In This Issue
U.S. Dept of Education Releases New COVID-19 School Guidance
Join the "Digitally Divided,
Community United" Campaign
Elementary Teachers in Tennessee Explore Technology-Infused Project-Based Learning
Upcoming Webinar: First Steps in Project-Based Learning
Webinar Recording Available: Highlights for Creating a More Bilingual Texas
New Podcast Episode: Connecting with Students in the Virtual Biology Classroom
Employment Opportunities at IDRA
|
|
U.S. Dept of Education Releases New COVID-19 School Guidance
|
|
This month, the U.S. Department of Education released its second handbook of recommendations for how schools across the country can safely re-open for in-person learning and meet students’ needs. The first handbook, released in March 2021, focused on the school health-related safety protocols issued by the Centers for Disease Control (CDC).
Creating Safe and Healthy Learning Environments
In addition to following physical safety protocols, the U.S. Department of Education recommends schools work to do the following to create safe and healthy learning environments.

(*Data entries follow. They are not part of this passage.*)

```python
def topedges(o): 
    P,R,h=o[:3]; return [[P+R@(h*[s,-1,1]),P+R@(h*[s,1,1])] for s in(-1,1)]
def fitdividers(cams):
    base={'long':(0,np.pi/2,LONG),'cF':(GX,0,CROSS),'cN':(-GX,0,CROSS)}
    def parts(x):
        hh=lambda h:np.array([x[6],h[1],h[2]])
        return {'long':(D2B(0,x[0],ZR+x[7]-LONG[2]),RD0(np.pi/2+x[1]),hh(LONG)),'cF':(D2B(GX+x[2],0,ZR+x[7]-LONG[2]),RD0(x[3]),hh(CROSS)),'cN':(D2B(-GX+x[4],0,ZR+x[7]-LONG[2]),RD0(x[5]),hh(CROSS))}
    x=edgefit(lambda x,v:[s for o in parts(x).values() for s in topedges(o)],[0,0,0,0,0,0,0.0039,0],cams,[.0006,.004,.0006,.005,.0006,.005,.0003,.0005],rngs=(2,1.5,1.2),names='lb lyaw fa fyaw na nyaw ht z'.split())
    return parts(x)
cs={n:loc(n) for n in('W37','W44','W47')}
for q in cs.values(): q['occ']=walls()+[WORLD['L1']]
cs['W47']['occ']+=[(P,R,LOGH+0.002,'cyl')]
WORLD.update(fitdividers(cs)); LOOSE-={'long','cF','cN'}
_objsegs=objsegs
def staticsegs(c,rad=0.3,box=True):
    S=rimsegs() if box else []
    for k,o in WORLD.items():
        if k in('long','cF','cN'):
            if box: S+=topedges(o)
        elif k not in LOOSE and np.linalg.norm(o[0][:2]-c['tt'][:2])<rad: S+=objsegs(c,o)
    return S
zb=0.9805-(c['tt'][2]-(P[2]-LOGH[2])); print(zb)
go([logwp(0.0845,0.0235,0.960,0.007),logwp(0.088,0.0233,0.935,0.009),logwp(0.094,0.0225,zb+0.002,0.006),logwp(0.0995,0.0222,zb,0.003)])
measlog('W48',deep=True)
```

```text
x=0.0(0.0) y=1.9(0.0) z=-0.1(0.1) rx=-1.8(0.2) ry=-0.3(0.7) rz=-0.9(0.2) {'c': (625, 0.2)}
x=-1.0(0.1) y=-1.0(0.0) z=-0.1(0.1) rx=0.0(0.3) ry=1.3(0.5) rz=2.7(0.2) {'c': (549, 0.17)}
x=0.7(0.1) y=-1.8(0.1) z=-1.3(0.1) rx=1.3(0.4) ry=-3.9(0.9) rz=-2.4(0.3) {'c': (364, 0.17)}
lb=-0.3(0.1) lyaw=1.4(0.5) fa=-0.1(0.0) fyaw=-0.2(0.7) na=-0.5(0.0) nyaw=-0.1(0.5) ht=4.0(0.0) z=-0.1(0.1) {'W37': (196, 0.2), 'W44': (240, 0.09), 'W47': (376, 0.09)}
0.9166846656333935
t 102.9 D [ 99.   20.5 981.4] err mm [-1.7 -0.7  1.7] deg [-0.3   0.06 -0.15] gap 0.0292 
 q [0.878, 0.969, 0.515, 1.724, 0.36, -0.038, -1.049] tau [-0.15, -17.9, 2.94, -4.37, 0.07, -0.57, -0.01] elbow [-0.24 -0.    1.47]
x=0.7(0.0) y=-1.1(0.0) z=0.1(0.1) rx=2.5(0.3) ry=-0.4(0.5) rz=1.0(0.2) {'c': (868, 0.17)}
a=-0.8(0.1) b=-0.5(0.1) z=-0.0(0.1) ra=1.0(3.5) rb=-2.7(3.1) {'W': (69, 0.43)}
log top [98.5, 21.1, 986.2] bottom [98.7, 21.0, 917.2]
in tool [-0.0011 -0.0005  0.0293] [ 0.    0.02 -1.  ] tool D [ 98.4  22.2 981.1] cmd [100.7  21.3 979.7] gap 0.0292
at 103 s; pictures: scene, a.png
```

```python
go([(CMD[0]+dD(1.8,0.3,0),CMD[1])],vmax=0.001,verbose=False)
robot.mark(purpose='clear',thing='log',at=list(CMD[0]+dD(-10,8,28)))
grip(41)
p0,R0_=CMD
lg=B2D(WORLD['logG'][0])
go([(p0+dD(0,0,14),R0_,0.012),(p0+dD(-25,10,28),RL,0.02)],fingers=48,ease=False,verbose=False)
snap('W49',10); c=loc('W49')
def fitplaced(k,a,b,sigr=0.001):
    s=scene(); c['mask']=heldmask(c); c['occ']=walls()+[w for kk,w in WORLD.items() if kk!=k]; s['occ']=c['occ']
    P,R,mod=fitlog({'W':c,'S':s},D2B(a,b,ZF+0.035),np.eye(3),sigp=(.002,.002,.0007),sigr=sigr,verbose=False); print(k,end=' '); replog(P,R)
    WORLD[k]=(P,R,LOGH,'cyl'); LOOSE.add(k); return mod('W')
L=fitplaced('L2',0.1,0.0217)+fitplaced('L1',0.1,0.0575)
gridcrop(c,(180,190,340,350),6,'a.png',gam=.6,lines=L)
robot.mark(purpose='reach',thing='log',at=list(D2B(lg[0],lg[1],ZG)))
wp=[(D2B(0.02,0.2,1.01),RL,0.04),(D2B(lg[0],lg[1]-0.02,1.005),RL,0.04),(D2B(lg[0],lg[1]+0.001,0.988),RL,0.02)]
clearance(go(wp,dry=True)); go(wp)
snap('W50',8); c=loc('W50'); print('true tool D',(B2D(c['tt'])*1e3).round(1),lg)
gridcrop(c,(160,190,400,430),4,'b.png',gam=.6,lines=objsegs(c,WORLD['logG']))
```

- Meet the basic needs of students, including by providing meals to students in all educational settings during the school year and the summer. This requires understanding community needs through surveys and other family engagement processes and responding appropriately with distribution sites and plans.
- Meet the social, emotional and mental health needs of students, including those from historically-marginalized student populations who may be experiencing the unique trauma of homelessness or involvement in the foster care or juvenile legal systems. The guidance urges schools to ensure access to professionals like counselors, social workers and psychologists and to use research-based practices that focus on building relationships, strengthening family and student engagement, and creating culturally-sustaining learning environments.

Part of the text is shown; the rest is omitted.